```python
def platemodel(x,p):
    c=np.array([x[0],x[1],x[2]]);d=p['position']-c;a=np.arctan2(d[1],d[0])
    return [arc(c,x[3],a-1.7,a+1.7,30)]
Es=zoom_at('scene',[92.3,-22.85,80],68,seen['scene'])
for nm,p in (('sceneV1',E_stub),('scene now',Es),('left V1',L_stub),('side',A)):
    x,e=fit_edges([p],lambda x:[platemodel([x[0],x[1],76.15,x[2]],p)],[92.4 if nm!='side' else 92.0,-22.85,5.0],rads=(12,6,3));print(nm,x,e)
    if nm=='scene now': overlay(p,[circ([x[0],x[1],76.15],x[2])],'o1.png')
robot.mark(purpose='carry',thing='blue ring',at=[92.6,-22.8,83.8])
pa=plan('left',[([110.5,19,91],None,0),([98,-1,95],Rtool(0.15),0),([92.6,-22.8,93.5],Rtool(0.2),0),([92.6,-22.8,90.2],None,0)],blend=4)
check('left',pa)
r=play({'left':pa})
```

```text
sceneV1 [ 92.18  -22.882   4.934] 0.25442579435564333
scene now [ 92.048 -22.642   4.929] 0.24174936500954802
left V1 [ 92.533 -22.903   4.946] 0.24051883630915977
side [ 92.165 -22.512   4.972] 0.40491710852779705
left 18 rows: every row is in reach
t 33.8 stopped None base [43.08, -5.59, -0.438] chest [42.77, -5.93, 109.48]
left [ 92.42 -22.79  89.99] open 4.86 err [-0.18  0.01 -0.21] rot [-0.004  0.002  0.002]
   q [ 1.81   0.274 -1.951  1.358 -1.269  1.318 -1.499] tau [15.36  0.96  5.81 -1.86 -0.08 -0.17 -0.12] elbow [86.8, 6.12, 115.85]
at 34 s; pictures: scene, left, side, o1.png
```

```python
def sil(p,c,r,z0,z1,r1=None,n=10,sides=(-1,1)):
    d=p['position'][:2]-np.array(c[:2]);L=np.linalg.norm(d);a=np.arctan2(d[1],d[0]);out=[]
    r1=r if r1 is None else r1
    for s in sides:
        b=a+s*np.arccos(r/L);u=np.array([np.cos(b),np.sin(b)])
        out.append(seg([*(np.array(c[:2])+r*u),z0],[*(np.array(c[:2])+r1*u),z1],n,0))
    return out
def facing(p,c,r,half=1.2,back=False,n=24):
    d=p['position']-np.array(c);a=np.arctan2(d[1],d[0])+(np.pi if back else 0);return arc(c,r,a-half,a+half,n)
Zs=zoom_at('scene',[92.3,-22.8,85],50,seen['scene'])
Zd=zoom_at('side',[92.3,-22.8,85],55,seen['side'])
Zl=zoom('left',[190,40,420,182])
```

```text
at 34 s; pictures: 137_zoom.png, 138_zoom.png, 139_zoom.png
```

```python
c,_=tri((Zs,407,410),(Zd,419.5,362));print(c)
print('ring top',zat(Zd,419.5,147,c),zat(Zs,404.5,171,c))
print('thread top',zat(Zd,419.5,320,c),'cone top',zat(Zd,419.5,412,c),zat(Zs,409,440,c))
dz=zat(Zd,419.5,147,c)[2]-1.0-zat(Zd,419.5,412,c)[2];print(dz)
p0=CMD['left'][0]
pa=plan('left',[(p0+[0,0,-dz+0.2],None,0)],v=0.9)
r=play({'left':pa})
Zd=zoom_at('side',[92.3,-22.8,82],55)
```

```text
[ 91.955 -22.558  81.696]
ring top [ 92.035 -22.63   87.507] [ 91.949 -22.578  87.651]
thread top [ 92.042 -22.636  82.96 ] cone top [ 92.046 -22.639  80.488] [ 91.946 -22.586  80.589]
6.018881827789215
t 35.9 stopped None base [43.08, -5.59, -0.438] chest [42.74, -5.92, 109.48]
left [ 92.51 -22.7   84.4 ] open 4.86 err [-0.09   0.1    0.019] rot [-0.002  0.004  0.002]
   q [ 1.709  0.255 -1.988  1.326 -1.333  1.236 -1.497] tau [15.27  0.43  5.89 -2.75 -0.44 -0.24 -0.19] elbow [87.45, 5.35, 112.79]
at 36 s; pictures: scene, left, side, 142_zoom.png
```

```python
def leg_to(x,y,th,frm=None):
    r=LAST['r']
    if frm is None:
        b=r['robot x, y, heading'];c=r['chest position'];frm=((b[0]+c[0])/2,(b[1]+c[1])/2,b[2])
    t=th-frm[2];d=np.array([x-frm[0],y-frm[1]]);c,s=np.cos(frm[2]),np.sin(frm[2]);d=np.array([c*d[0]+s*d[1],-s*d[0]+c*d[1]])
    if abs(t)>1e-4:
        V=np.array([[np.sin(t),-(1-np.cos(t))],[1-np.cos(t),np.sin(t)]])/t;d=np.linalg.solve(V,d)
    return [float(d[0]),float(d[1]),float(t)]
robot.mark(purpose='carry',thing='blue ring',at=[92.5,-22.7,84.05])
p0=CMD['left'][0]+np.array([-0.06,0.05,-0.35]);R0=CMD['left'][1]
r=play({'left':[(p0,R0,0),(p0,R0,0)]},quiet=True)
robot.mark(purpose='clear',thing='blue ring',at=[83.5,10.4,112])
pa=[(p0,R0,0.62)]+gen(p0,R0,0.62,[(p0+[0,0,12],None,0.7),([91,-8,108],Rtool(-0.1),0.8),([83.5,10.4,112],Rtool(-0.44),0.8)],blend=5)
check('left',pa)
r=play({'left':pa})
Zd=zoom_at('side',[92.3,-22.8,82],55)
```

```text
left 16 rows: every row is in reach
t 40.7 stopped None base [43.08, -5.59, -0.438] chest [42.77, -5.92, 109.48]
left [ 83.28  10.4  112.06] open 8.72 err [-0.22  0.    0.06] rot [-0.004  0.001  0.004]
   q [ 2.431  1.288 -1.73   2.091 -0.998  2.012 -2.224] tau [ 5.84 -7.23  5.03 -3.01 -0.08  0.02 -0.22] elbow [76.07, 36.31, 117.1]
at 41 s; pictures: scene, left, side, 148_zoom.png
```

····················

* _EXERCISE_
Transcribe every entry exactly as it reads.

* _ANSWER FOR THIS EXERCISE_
```python
def platemodel(x,p):
    c=np.array([x[0],x[1],x[2]]);d=p['position']-c;a=np.arctan2(d[1],d[0])
    return [arc(c,x[3],a-1.7,a+1.7,30)]
Es=zoom_at('scene',[92.3,-22.85,80],68,seen['scene'])
for nm,p in (('sceneV1',E_stub),('scene now',Es),('left V1',L_stub),('side',A)):
    x,e=fit_edges([p],lambda x:[platemodel([x[0],x[1],76.15,x[2]],p)],[92.4 if nm!='side' else 92.0,-22.85,5.0],rads=(12,6,3));print(nm,x,e)
    if nm=='scene now': overlay(p,[circ([x[0],x[1],76.15],x[2])],'o1.png')
robot.mark(purpose='carry',thing='blue ring',at=[92.6,-22.8,83.8])
pa=plan('left',[([110.5,19,91],None,0),([98,-1,95],Rtool(0.15),0),([92.6,-22.8,93.5],Rtool(0.2),0),([92.6,-22.8,90.2],None,0)],blend=4)
check('left',pa)
r=play({'left':pa})
```

```text
sceneV1 [ 92.18  -22.882   4.934] 0.25442579435564333
scene now [ 92.048 -22.642   4.929] 0.24174936500954802
left V1 [ 92.533 -22.903   4.946] 0.24051883630915977
side [ 92.165 -22.512   4.972] 0.40491710852779705
left 18 rows: every row is in reach
t 33.8 stopped None base [43.08, -5.59, -0.438] chest [42.77, -5.93, 109.48]
left [ 92.42 -22.79  89.99] open 4.86 err [-0.18  0.01 -0.21] rot [-0.004  0.002  0.002]
   q [ 1.81   0.274 -1.951  1.358 -1.269  1.318 -1.499] tau [15.36  0.96  5.81 -1.86 -0.08 -0.17 -0.12] elbow [86.8, 6.12, 115.85]
at 34 s; pictures: scene, left, side, o1.png
```

```python
def sil(p,c,r,z0,z1,r1=None,n=10,sides=(-1,1)):
    d=p['position'][:2]-np.array(c[:2]);L=np.linalg.norm(d);a=np.arctan2(d[1],d[0]);out=[]
    r1=r if r1 is None else r1
    for s in sides:
        b=a+s*np.arccos(r/L);u=np.array([np.cos(b),np.sin(b)])
        out.append(seg([*(np.array(c[:2])+r*u),z0],[*(np.array(c[:2])+r1*u),z1],n,0))
    return out
def facing(p,c,r,half=1.2,back=False,n=24):
    d=p['position']-np.array(c);a=np.arctan2(d[1],d[0])+(np.pi if back else 0);return arc(c,r,a-half,a+half,n)
Zs=zoom_at('scene',[92.3,-22.8,85],50,seen['scene'])
Zd=zoom_at('side',[92.3,-22.8,85],55,seen['side'])
Zl=zoom('left',[190,40,420,182])
```

```text
at 34 s; pictures: 137_zoom.png, 138_zoom.png, 139_zoom.png
```

```python
c,_=tri((Zs,407,410),(Zd,419.5,362));print(c)
print('ring top',zat(Zd,419.5,147,c),zat(Zs,404.5,171,c))
print('thread top',zat(Zd,419.5,320,c),'cone top',zat(Zd,419.5,412,c),zat(Zs,409,440,c))
dz=zat(Zd,419.5,147,c)[2]-1.0-zat(Zd,419.5,412,c)[2];print(dz)
p0=CMD['left'][0]
pa=plan('left',[(p0+[0,0,-dz+0.2],None,0)],v=0.9)
r=play({'left':pa})
Zd=zoom_at('side',[92.3,-22.8,82],55)
```

```text
[ 91.955 -22.558  81.696]
ring top [ 92.035 -22.63   87.507] [ 91.949 -22.578  87.651]
thread top [ 92.042 -22.636  82.96 ] cone top [ 92.046 -22.639  80.488] [ 91.946 -22.586  80.589]
6.018881827789215
t 35.9 stopped None base [43.08, -5.59, -0.438] chest [42.74, -5.92, 109.48]
left [ 92.51 -22.7   84.4 ] open 4.86 err [-0.09   0.1    0.019] rot [-0.002  0.004  0.002]
   q [ 1.709  0.255 -1.988  1.326 -1.333  1.236 -1.497] tau [15.27  0.43  5.89 -2.75 -0.44 -0.24 -0.19] elbow [87.45, 5.35, 112.79]
at 36 s; pictures: scene, left, side, 142_zoom.png
```

```python
def leg_to(x,y,th,frm=None):
    r=LAST['r']
    if frm is None:
        b=r['robot x, y, heading'];c=r['chest position'];frm=((b[0]+c[0])/2,(b[1]+c[1])/2,b[2])
    t=th-frm[2];d=np.array([x-frm[0],y-frm[1]]);c,s=np.cos(frm[2]),np.sin(frm[2]);d=np.array([c*d[0]+s*d[1],-s*d[0]+c*d[1]])
    if abs(t)>1e-4:
        V=np.array([[np.sin(t),-(1-np.cos(t))],[1-np.cos(t),np.sin(t)]])/t;d=np.linalg.solve(V,d)
    return [float(d[0]),float(d[1]),float(t)]
robot.mark(purpose='carry',thing='blue ring',at=[92.5,-22.7,84.05])
p0=CMD['left'][0]+np.array([-0.06,0.05,-0.35]);R0=CMD['left'][1]
r=play({'left':[(p0,R0,0),(p0,R0,0)]},quiet=True)
robot.mark(purpose='clear',thing='blue ring',at=[83.5,10.4,112])
pa=[(p0,R0,0.62)]+gen(p0,R0,0.62,[(p0+[0,0,12],None,0.7),([91,-8,108],Rtool(-0.1),0.8),([83.5,10.4,112],Rtool(-0.44),0.8)],blend=5)
check('left',pa)
r=play({'left':pa})
Zd=zoom_at('side',[92.3,-22.8,82],55)
```

```text
left 16 rows: every row is in reach
t 40.7 stopped None base [43.08, -5.59, -0.438] chest [42.77, -5.92, 109.48]
left [ 83.28  10.4  112.06] open 8.72 err [-0.22  0.    0.06] rot [-0.004  0.001  0.004]
   q [ 2.431  1.288 -1.73   2.091 -0.998  2.012 -2.224] tau [ 5.84 -7.23  5.03 -3.01 -0.08  0.02 -0.22] elbow [76.07, 36.31, 117.1]
at 41 s; pictures: scene, left, side, 148_zoom.png
```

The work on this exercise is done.